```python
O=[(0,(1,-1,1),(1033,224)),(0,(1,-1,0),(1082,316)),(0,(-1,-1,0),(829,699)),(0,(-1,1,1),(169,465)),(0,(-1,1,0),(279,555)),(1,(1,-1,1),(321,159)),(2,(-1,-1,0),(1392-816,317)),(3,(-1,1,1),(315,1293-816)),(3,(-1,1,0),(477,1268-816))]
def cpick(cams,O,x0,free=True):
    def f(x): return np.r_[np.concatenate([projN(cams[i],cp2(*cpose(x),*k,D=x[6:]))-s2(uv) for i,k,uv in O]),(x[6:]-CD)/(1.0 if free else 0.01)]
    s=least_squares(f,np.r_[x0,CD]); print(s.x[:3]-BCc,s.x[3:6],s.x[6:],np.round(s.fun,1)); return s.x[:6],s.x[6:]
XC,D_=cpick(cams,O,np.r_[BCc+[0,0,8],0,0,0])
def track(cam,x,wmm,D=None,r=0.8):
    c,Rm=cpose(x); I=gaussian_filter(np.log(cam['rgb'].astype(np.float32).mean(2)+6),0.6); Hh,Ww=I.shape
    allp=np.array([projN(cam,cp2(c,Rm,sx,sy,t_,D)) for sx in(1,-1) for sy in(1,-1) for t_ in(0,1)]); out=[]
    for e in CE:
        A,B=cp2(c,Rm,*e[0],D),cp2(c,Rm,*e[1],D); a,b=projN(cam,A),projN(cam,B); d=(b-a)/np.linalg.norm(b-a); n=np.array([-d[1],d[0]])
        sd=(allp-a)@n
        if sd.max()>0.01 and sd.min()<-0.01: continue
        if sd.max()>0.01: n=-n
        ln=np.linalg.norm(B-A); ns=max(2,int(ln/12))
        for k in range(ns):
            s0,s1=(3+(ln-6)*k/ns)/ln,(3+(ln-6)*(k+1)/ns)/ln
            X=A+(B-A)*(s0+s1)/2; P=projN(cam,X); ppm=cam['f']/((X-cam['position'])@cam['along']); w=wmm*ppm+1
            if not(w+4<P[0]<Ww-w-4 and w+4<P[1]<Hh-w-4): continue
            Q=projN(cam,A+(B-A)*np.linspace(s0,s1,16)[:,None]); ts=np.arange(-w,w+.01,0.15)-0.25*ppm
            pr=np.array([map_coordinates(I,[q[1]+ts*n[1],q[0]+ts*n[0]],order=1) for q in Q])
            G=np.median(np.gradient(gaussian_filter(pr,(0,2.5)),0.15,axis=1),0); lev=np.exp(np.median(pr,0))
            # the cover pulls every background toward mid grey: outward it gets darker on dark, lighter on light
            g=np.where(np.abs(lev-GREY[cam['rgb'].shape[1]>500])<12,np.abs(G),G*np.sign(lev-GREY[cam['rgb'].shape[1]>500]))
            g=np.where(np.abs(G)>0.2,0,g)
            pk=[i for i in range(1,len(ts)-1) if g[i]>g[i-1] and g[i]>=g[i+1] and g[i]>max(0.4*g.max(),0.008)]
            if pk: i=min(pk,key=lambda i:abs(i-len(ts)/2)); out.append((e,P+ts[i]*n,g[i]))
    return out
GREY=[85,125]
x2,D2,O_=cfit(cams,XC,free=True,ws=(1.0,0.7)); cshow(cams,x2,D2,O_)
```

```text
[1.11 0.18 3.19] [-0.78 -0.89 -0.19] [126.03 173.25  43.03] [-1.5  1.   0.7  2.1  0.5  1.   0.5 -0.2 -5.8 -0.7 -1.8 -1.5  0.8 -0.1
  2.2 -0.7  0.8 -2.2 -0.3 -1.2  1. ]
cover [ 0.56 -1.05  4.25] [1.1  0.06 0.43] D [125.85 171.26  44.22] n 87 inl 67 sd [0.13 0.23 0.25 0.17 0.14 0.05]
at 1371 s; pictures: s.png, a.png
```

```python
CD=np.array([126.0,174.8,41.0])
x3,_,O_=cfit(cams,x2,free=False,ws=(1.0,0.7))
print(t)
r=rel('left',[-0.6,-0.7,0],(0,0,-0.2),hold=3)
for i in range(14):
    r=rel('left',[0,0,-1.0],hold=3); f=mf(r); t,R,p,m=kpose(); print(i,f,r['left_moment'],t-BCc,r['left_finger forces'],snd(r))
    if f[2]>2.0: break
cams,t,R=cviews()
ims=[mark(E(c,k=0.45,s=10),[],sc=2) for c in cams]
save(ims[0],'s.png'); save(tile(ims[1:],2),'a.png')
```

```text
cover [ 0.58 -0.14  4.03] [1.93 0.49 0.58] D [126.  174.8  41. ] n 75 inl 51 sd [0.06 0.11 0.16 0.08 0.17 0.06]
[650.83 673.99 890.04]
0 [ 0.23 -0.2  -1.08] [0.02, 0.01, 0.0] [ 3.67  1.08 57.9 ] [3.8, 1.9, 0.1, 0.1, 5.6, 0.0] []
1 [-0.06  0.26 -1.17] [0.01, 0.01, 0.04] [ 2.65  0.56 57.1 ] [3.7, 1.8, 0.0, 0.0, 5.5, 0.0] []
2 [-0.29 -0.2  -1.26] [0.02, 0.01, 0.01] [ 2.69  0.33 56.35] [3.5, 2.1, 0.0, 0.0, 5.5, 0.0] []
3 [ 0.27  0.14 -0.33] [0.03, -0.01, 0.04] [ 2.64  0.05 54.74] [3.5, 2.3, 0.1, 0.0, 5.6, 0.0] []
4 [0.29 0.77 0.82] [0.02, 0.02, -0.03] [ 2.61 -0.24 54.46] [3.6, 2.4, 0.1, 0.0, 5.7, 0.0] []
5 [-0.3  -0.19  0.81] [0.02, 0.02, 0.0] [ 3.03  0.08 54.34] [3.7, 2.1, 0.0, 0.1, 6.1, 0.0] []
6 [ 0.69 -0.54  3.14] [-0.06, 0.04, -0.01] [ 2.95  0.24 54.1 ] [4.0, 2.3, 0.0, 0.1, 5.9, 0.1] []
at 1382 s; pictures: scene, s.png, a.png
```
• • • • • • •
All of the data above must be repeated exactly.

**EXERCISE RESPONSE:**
```python
O=[(0,(1,-1,1),(1033,224)),(0,(1,-1,0),(1082,316)),(0,(-1,-1,0),(829,699)),(0,(-1,1,1),(169,465)),(0,(-1,1,0),(279,555)),(1,(1,-1,1),(321,159)),(2,(-1,-1,0),(1392-816,317)),(3,(-1,1,1),(315,1293-816)),(3,(-1,1,0),(477,1268-816))]
def cpick(cams,O,x0,free=True):
    def f(x): return np.r_[np.concatenate([projN(cams[i],cp2(*cpose(x),*k,D=x[6:]))-s2(uv) for i,k,uv in O]),(x[6:]-CD)/(1.0 if free else 0.01)]
    s=least_squares(f,np.r_[x0,CD]); print(s.x[:3]-BCc,s.x[3:6],s.x[6:],np.round(s.fun,1)); return s.x[:6],s.x[6:]
XC,D_=cpick(cams,O,np.r_[BCc+[0,0,8],0,0,0])
def track(cam,x,wmm,D=None,r=0.8):
    c,Rm=cpose(x); I=gaussian_filter(np.log(cam['rgb'].astype(np.float32).mean(2)+6),0.6); Hh,Ww=I.shape
    allp=np.array([projN(cam,cp2(c,Rm,sx,sy,t_,D)) for sx in(1,-1) for sy in(1,-1) for t_ in(0,1)]); out=[]
    for e in CE:
        A,B=cp2(c,Rm,*e[0],D),cp2(c,Rm,*e[1],D); a,b=projN(cam,A),projN(cam,B); d=(b-a)/np.linalg.norm(b-a); n=np.array([-d[1],d[0]])
        sd=(allp-a)@n
        if sd.max()>0.01 and sd.min()<-0.01: continue
        if sd.max()>0.01: n=-n
        ln=np.linalg.norm(B-A); ns=max(2,int(ln/12))
        for k in range(ns):
            s0,s1=(3+(ln-6)*k/ns)/ln,(3+(ln-6)*(k+1)/ns)/ln
            X=A+(B-A)*(s0+s1)/2; P=projN(cam,X); ppm=cam['f']/((X-cam['position'])@cam['along']); w=wmm*ppm+1
            if not(w+4<P[0]<Ww-w-4 and w+4<P[1]<Hh-w-4): continue
            Q=projN(cam,A+(B-A)*np.linspace(s0,s1,16)[:,None]); ts=np.arange(-w,w+.01,0.15)-0.25*ppm
            pr=np.array([map_coordinates(I,[q[1]+ts*n[1],q[0]+ts*n[0]],order=1) for q in Q])
            G=np.median(np.gradient(gaussian_filter(pr,(0,2.5)),0.15,axis=1),0); lev=np.exp(np.median(pr,0))
            # the cover pulls every background toward mid grey: outward it gets darker on dark, lighter on light
            g=np.where(np.abs(lev-GREY[cam['rgb'].shape[1]>500])<12,np.abs(G),G*np.sign(lev-GREY[cam['rgb'].shape[1]>500]))
            g=np.where(np.abs(G)>0.2,0,g)
            pk=[i for i in range(1,len(ts)-1) if g[i]>g[i-1] and g[i]>=g[i+1] and g[i]>max(0.4*g.max(),0.008)]
            if pk: i=min(pk,key=lambda i:abs(i-len(ts)/2)); out.append((e,P+ts[i]*n,g[i]))
    return out
GREY=[85,125]
x2,D2,O_=cfit(cams,XC,free=True,ws=(1.0,0.7)); cshow(cams,x2,D2,O_)
```

```text
[1.11 0.18 3.19] [-0.78 -0.89 -0.19] [126.03 173.25  43.03] [-1.5  1.   0.7  2.1  0.5  1.   0.5 -0.2 -5.8 -0.7 -1.8 -1.5  0.8 -0.1
  2.2 -0.7  0.8 -2.2 -0.3 -1.2  1. ]
cover [ 0.56 -1.05  4.25] [1.1  0.06 0.43] D [125.85 171.26  44.22] n 87 inl 67 sd [0.13 0.23 0.25 0.17 0.14 0.05]
at 1371 s; pictures: s.png, a.png
```

```python
CD=np.array([126.0,174.8,41.0])
x3,_,O_=cfit(cams,x2,free=False,ws=(1.0,0.7))
print(t)
r=rel('left',[-0.6,-0.7,0],(0,0,-0.2),hold=3)
for i in range(14):
    r=rel('left',[0,0,-1.0],hold=3); f=mf(r); t,R,p,m=kpose(); print(i,f,r['left_moment'],t-BCc,r['left_finger forces'],snd(r))
    if f[2]>2.0: break
cams,t,R=cviews()
ims=[mark(E(c,k=0.45,s=10),[],sc=2) for c in cams]
save(ims[0],'s.png'); save(tile(ims[1:],2),'a.png')
```

```text
cover [ 0.58 -0.14  4.03] [1.93 0.49 0.58] D [126.  174.8  41. ] n 75 inl 51 sd [0.06 0.11 0.16 0.08 0.17 0.06]
[650.83 673.99 890.04]
0 [ 0.23 -0.2  -1.08] [0.02, 0.01, 0.0] [ 3.67  1.08 57.9 ] [3.8, 1.9, 0.1, 0.1, 5.6, 0.0] []
1 [-0.06  0.26 -1.17] [0.01, 0.01, 0.04] [ 2.65  0.56 57.1 ] [3.7, 1.8, 0.0, 0.0, 5.5, 0.0] []
2 [-0.29 -0.2  -1.26] [0.02, 0.01, 0.01] [ 2.69  0.33 56.35] [3.5, 2.1, 0.0, 0.0, 5.5, 0.0] []
3 [ 0.27  0.14 -0.33] [0.03, -0.01, 0.04] [ 2.64  0.05 54.74] [3.5, 2.3, 0.1, 0.0, 5.6, 0.0] []
4 [0.29 0.77 0.82] [0.02, 0.02, -0.03] [ 2.61 -0.24 54.46] [3.6, 2.4, 0.1, 0.0, 5.7, 0.0] []
5 [-0.3  -0.19  0.81] [0.02, 0.02, 0.0] [ 3.03  0.08 54.34] [3.7, 2.1, 0.0, 0.1, 6.1, 0.0] []
6 [ 0.69 -0.54  3.14] [-0.06, 0.04, -0.01] [ 2.95  0.24 54.1 ] [4.0, 2.3, 0.0, 0.1, 5.9, 0.1] []
at 1382 s; pictures: scene, s.png, a.png
```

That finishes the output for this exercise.